Locarno 09: «La donation» von Bernard Émond

Elise Guilbault in «La donation»

Attendez, vous verrez.

Aus dem Internationalen Wettbewerb sehe ich mir in den wenigen Tagen, an denen ich dieses Jahr in Locarno bin, nur gerade zwei Filme an. «La donation» von Bernard Émond habe ich ausgewählt, weil vor zwei Jahren auch sein als Kriminalfilm getarntes Sozialdrama «Contre toute espérance» im Internationalen Wettbewerb zu sehen war. Ich war also vorbereitet auf ein wenig kunstvolles, eher zähflüssig erzähltes Porträt von Menschen am Rand der Verzweiflung. Das habe ich dann auch gekriegt – und irgendwie bewundert.

Seit über 40 Jahren sorgt sich Yves Rainville (Jacques Godin) um die Gesundheit der Menschen in der abgelegenen Ortschaft Normétal in der kanadischen Provinz Québec. 1963 wurde er als Arzt von der Bergbaugesellschaft angestellt. Die letzte Mine wurde 1975 geschlossen. Geblieben ist er trotzdem, weil er sich in der Einöde heimisch fühlte. In seiner Tätigkeit hat er zwar die halbe Bevölkerung der Gegend auf die Welt gebracht, doch seit dem Wegfall der Industrie ist die Einwohnerzahl dennoch stetig geschrumpft. Die von den Siedlern mühsam gebändigte Natur holte sich ihre Gebiete wieder zurück.

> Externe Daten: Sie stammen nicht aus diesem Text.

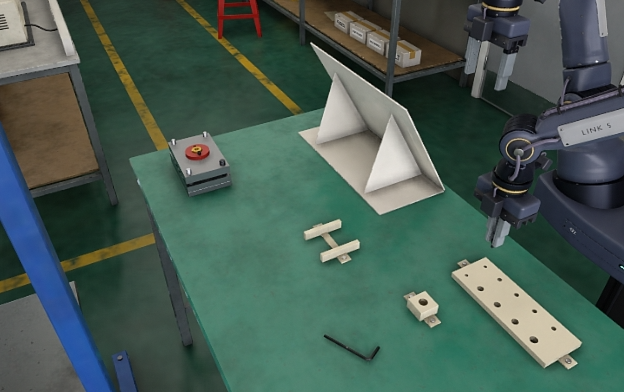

Nun sucht er sich eine Stellvertretung für einen Monat – mit der Option auf eine Übernahme der Praxis. Auf die Anzeige meldet sich Jeanne Dion (Elise Guilbault), eine Notfallärztin aus Montréal. Sie ist fasziniert von dieser einzigartigen Gegend, kann sich aber noch nicht vorstellen, hier Wurzeln zu schlagen. Hier können sich die Patienten nicht einen Arzt aussuchen. Sie sind auf eine Person angewiesen. Umgekehrt steht aber auch Dr. Dion in einem belastenden Abhängigkeitsverhältnis zu den eigenwilligen Menschen in der Region.

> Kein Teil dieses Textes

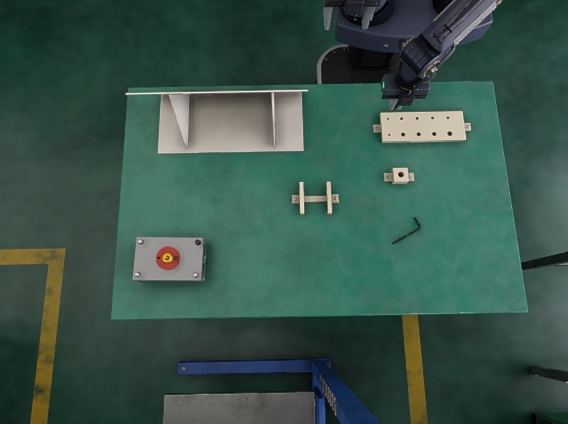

Eric Hoziel und Elise Guilbault in «La donation»

«La donation» ist eine Betrachtung dieser Gesellschaft am Rande der Zivilisation und eine Charakterstudie zweier Menschen, die an unterschiedlichen Momenten in ihrem Leben stehen. Die beiden Hauptfiguren sind hin- und hergerissen zwischen ihrem Pflichtgefühl und der Suche nach ihrem Platz in der Welt. Die kleinsten Entscheidungen wirken sich auf den weiteren Verlauf aus. Im Fall von Dr. Dion hängen davon Leben und Tod ab.

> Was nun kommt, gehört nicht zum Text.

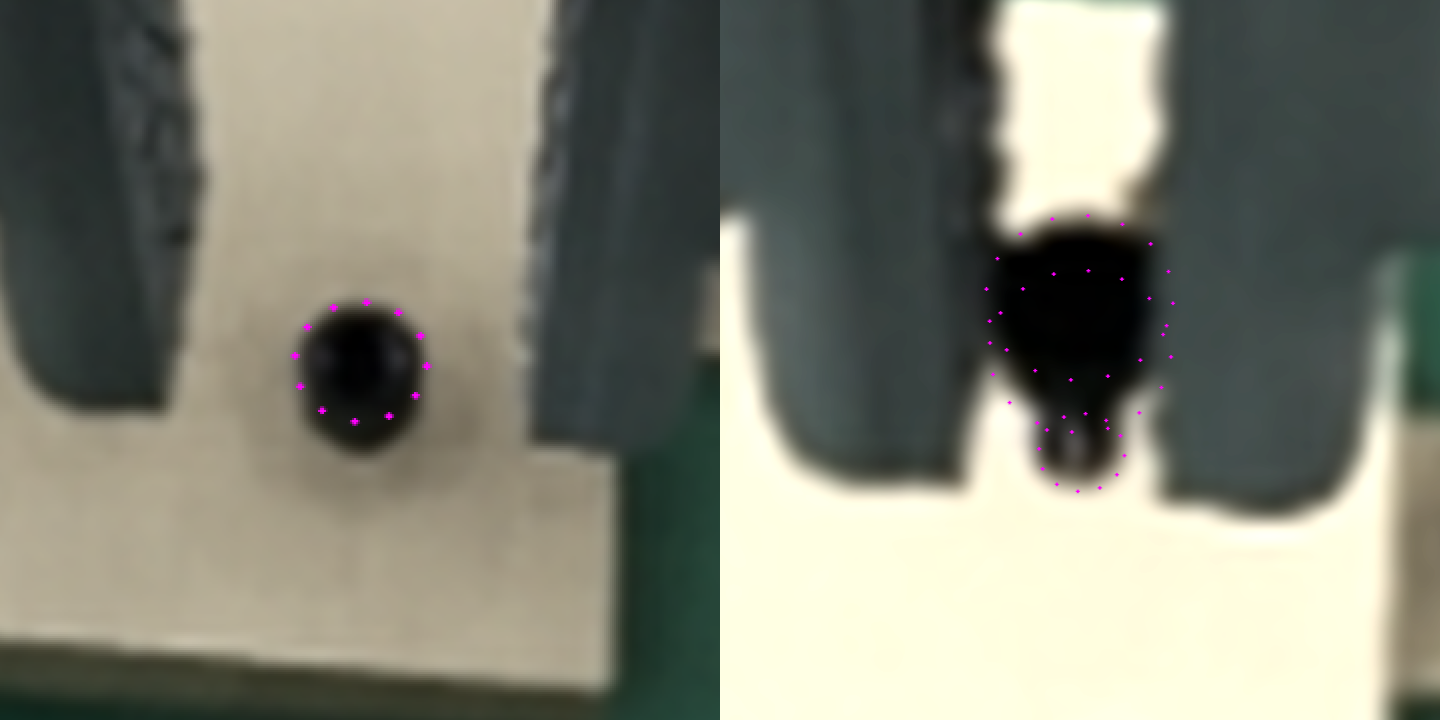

Émond ist kein filmtechnischer Ästhet. Die Geschichte und die Figuren stehen ganz klar im Zentrum des Films. Die Einstellungen sind einfach gewählt, die Kamerabewegungen ebenfalls. Die Schönheit findet der Regisseur in den Gesichtern seiner Schauspieler, ihrem Profil, ihrem Ausdruck. Und dieses Mal in der kargen Landschaft, den sich ins Unendliche erstreckenden Wäldern.

Wie die Figuren feststellen müssen, ist die Natur in ihrer Schlichtheit überwältigend. Um die Menschen hier zu verstehen, solle sie sich einmal in den Wald begeben – und sich Zeit lassen. Das rät der einfühlsame Bäcker (Eric Hoziel) einmal, nachdem Dr. Dion ein wenig erzürnt einen Mann zum Teufel geschickt hat, der unbedingt ein Arztzeugnis für Arbeitsunfähigkeit verlangte. Waldflucht als Rezept für Gelassenheit.

Fazit: «La donation» ist ein stilles, manchmal eindringliches Drama über Verantwortung und Einsamkeit, das viel Geduld verlangt.